Sexistischer Marketing-GagGeschmackloser gehts nicht
In einem Hotel an der sardischen Costa Smeralda wird eine mit Schokolade beschmierte Frau auf dem Dessertbuffet serviert. Dafür gibt es im Italienischen einen treffenden Ausdruck: «che schifo!»
Ziemlich an ihrer Sensibilität und ihrer Stil-und Geschmackssicherheit arbeiten sollte offensichtlich die Direktion des Hotels Voi Colonna auf Sardinien. Wie jetzt der Mailänder Unternehmer Federico Mazzieri auf dem sozialen Netzwerk Linkedin bekannt gemacht hat, kam das exklusive Haus an der genauso exklusiven Costa Smeralda Mitte August nämlich auf eine Idee, die wohl als Marketing-Gag gemeint war, an Peinlichkeit und Sexismus aber kaum zu toppen ist.
Nach einem Abendessen bot das Haus seinen Gästen ein neben dem Swimmingpool platziertes Dessertbuffet. Zwischen Torten, Kuchen, Tiramisù und sonstigen Süssigkeiten lag auch eine mit Schokolade bestrichene junge Frau im Bikini auf einem Buffet-Wägelchen. Eine lebende Nascherei sozusagen, gemäss dem obszönen Sauglattismus.
«Statue aus Schokolade»
Voi – die Kette, zu der das Hotel gehört – steht für «Vera ospitalità italiana», wahre italienische Gastfreundschaft. Wie kann ein Hotel, das auf seiner Website zugleich verspricht, für gute alte Traditionen und für moderne Nachhaltigkeit zu stehen, den Körper einer Angestellten als aufreizendes Objekt missbrauchen? So fragt sich Mazzieri auf Linkedin und er schildert auch die Reaktion seiner 14-jährigen Tochter. «Papà, wie eklig (‹che schifo›), das ist doch kein Land, in dem man sich verwirklichen kann.»

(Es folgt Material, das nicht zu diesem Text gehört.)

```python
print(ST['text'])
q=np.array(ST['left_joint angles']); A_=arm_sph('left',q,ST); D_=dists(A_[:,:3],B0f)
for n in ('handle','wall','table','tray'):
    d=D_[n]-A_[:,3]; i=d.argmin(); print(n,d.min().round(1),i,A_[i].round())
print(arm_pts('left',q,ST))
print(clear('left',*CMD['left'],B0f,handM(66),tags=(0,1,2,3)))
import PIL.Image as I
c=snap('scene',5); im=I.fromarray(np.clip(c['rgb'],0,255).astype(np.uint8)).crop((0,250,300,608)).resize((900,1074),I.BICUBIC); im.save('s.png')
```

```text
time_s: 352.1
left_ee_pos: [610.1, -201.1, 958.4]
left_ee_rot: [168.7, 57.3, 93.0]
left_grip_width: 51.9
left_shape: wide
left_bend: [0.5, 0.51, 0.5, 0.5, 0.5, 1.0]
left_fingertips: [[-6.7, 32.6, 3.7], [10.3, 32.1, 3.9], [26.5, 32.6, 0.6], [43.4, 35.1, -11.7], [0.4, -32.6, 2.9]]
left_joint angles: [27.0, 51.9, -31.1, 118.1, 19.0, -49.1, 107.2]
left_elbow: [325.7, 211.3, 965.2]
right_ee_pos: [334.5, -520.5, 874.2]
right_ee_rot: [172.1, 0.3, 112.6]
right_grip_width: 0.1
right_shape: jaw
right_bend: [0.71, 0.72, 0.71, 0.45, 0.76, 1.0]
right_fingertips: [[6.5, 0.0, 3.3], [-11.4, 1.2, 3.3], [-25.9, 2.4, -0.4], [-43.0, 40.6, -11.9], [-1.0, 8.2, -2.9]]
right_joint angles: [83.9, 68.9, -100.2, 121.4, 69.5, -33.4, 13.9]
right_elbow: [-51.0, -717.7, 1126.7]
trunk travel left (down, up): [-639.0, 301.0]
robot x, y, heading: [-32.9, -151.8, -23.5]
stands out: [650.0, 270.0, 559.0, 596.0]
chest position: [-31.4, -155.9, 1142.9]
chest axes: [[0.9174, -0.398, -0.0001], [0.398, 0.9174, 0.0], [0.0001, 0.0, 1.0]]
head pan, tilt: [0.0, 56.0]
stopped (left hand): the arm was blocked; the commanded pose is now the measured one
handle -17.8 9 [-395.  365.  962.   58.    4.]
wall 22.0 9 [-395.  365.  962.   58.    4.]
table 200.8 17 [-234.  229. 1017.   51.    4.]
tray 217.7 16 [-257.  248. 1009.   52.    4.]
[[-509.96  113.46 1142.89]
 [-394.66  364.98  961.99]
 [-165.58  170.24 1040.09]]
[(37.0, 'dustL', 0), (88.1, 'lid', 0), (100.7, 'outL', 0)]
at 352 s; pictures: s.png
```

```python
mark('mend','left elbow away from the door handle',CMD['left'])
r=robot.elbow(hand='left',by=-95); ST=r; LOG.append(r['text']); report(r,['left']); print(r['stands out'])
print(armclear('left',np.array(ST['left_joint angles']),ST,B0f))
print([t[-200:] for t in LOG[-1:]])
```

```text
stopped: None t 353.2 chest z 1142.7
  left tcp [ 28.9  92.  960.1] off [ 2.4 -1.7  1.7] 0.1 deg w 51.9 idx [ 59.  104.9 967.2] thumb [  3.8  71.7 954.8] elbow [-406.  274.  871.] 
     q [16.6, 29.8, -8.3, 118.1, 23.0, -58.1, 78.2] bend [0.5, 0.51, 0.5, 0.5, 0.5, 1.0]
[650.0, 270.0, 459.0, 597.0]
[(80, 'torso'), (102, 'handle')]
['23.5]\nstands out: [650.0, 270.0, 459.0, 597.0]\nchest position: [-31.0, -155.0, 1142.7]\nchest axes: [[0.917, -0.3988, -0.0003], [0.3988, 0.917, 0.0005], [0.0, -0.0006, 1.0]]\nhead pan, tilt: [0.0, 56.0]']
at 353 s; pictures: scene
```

Als sich Mazzieri bei einem Angestellten des Hotels beklagte, habe dieser die junge Frau auf dem Dessert-Buffet als «Statue aus Schokolade» bezeichnet. Laut Kommentaren in Zeitungen und auf sozialen Medien ist der Missbrauch eines weiblichen Körpers als Marketing-Gag umso geschmackloser, als seit einiger Zeit viele Vergewaltigungen und Femizide die italienische Öffentlichkeit erschüttern.
Die junge Journalistin Marianna Grazi schreibt auf der Internet-Publikation Luce!, es sei höchste Zeit, die «verquere Mentalität» zu überwinden, die ein Vorfall wie jener im sardischen Luxushotel beweise. «Solche angeblich harmlosen Spässchen sind in Wirklichkeit das genaue Gegenteil von unschuldig», schreibt sie.

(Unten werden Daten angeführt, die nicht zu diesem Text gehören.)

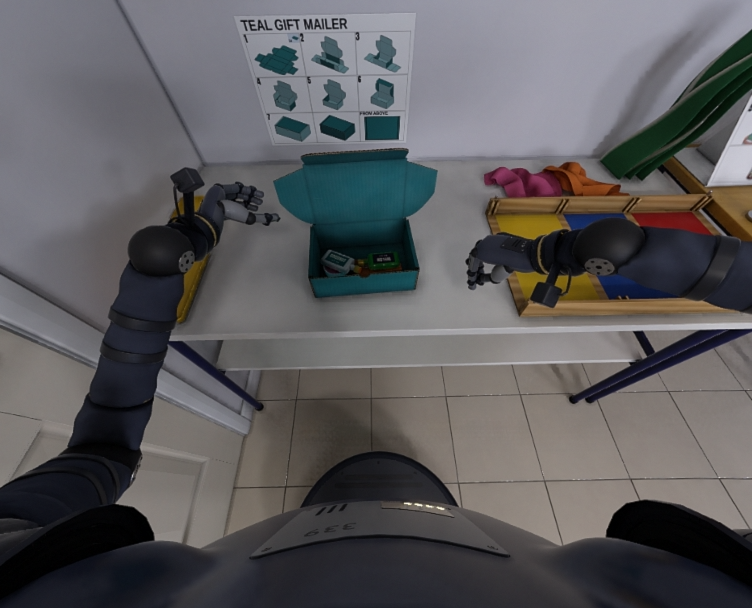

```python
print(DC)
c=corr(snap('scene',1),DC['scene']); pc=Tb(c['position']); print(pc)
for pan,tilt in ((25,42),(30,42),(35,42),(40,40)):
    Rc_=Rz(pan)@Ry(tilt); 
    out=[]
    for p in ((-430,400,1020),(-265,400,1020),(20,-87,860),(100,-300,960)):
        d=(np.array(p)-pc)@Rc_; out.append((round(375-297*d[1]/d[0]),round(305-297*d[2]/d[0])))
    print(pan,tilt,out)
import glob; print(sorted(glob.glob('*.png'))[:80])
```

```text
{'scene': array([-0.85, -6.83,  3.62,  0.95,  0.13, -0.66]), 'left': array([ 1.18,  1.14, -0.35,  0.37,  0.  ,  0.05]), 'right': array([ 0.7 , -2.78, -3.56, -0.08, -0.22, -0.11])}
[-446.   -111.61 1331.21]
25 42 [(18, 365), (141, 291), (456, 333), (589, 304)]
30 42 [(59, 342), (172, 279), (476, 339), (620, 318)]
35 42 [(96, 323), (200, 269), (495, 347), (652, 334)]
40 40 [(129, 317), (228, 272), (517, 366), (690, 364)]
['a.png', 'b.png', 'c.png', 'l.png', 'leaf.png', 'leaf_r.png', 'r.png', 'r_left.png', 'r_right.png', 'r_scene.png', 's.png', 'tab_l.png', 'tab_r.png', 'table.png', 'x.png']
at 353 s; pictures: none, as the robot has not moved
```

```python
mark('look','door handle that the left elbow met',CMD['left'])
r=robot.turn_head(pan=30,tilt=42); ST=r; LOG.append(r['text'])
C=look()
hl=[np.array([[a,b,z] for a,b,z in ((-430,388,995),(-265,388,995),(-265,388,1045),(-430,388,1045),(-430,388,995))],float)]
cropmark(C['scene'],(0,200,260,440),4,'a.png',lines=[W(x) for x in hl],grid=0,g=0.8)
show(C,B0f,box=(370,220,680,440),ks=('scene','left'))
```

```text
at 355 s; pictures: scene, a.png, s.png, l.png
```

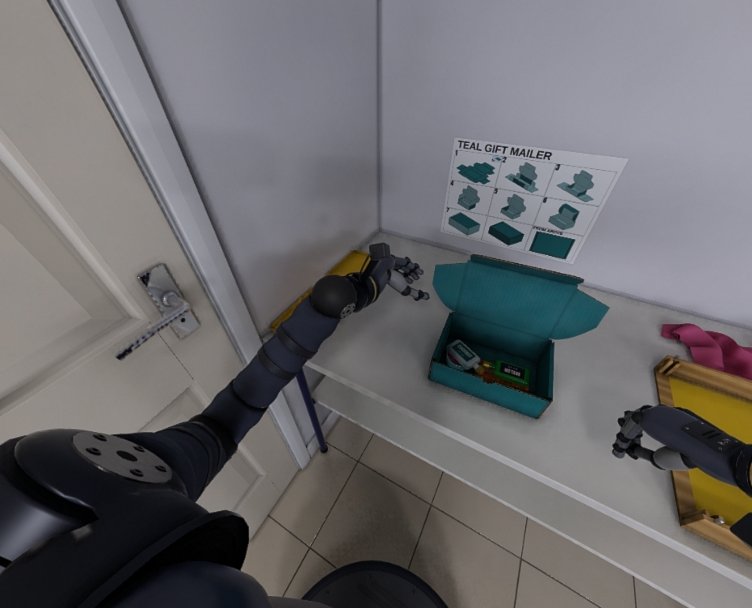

«Wir werden alles tun, damit sich so etwas nicht wiederholt.»
Auf den Post des Mailänder Touristen hat die Hotelkette nun immerhin reagiert, ebenfalls auf Linkedin. Man entschuldige sich bei Mazzieri und insbesondre bei seiner Tochter in aller Form, man bedauere zutiefst und habe selbstverständlich nie und nimmer die Werte verletzen wollen, welcher die Voi-Hotels vertreten. Und, klar: «Wir werden alles tun, damit sich so etwas nicht wiederholt.»
Die Entschuldigung sei etwas dürftig, meint die Journalistin Grazi – zumal sie erst erfolgt sei, nachdem viele Nutzer in den sozialen Medien blankes Entsetzen geäussert hätten. Und Mazzieri antwortet auf die wortreiche Zerknirschtheit des Hotelmanagements sinngemäss: Sehr löblich – aber warum habe man ihn abgewimmelt, als er sich bei der Direktion direkt vor Ort beklagen wollte?